Conclusion: We confirm the use of vibrational signals as a strong tool for behavioral manipulation of male BMSB and suggest its possible use in the development of field traps and further management of this pest. © 2021 The Authors. Pest Management Science published by John Wiley & Sons Ltd on behalf of Society of Chemical Industry.
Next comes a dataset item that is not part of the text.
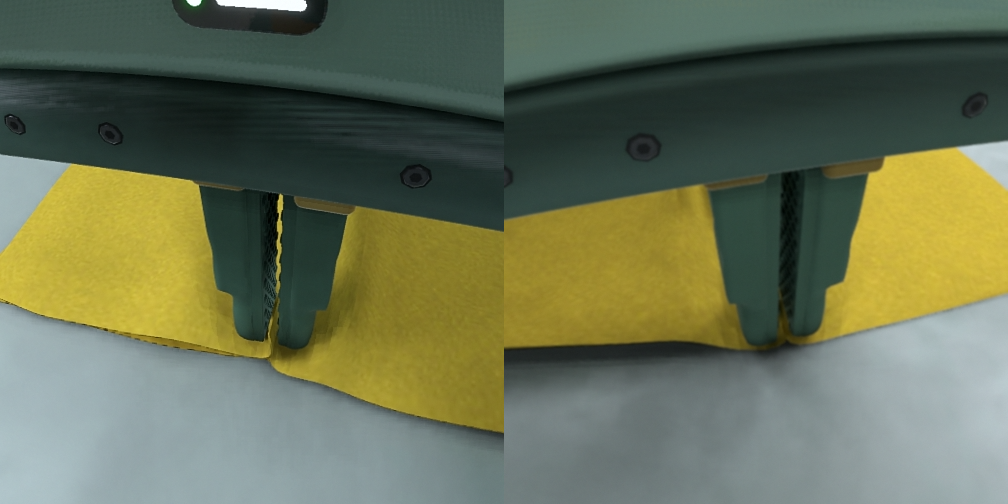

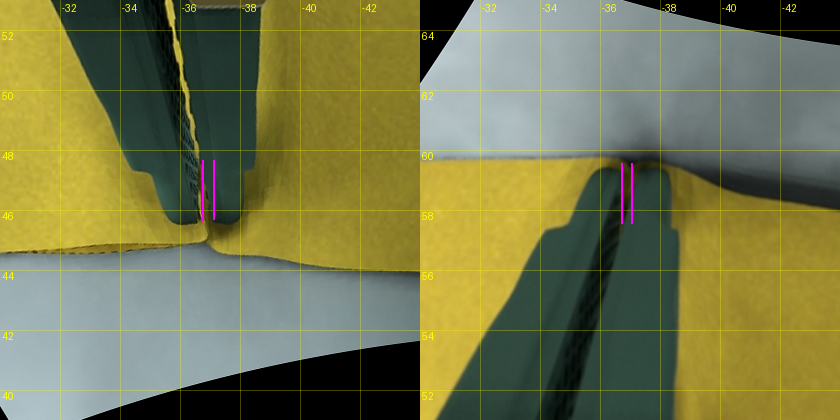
Keywords: Halyomorpha halys; biotremology; brown marmorated stink bug; insects; playbacks; vibrational communication.

FIGURE 1

Cardstock arena used for Exp1c: dominance of the harmonics and Exp1d: pulse repetition time (PRT).

FIGURE 2

(a) Plywood T‐shaped arena with dimensions; the thickness of the lateral arms is 0.4 cm. The green circle shows the release point (RP), and the red circles identify the stimulation points (SP). (b) Results of the signal amplitude propagation by changing the source of the stimulus. Values are normalized to the maximum amplitude recorded on the arena.

FIGURE 3

Spectrograms (upper) and oscillograms (lower) of FS2 signals used in the playback experiments. (a) FS2‐76, peak frequency at the first harmonic (76 Hz). (b) FS2‐even, first and second harmonics are equal. (c) FS2‐152, peak frequency at the second harmonic (152 Hz). (d) FS2‐standard, PRT at 1.5 s. (e) FS2‐fast, PRT at 1.0 s; standard. (f) FS2‐Best, FS2 with 100–150 μm s⁻¹, continuous play, 76 Hz and 1 s PRT. (g) FS2‐Worst, FS2 with 100–150 μm s⁻¹, continuous play, 152 Hz and 1.5 s PRT.

FIGURE 4

Experiment 1: individual behavior according to different signal parameters tested (a) GLM model of the response of individuals to the amplitude of playback (μm s⁻¹) with confidence interval (blue). (b) Continuity of signal emission. (c) Dominance of harmonics. (d) Pulse repetition time of signal. Silhouette of BMSB next to the percentage represents treatments in which individuals moved towards the emission of a signal. Letters (a and b) represent significant differences between treatments for each parameter tested.

FIGURE 5

Experiment 2: percentage of individuals that arrived at the signal emission target in each of the experiments. Silhouette of BMSB next to the percentage represents treatments in which individuals moved towards the emission of a signal. Letters (a,b and c) represent significant differences between treatments for each parameter tested.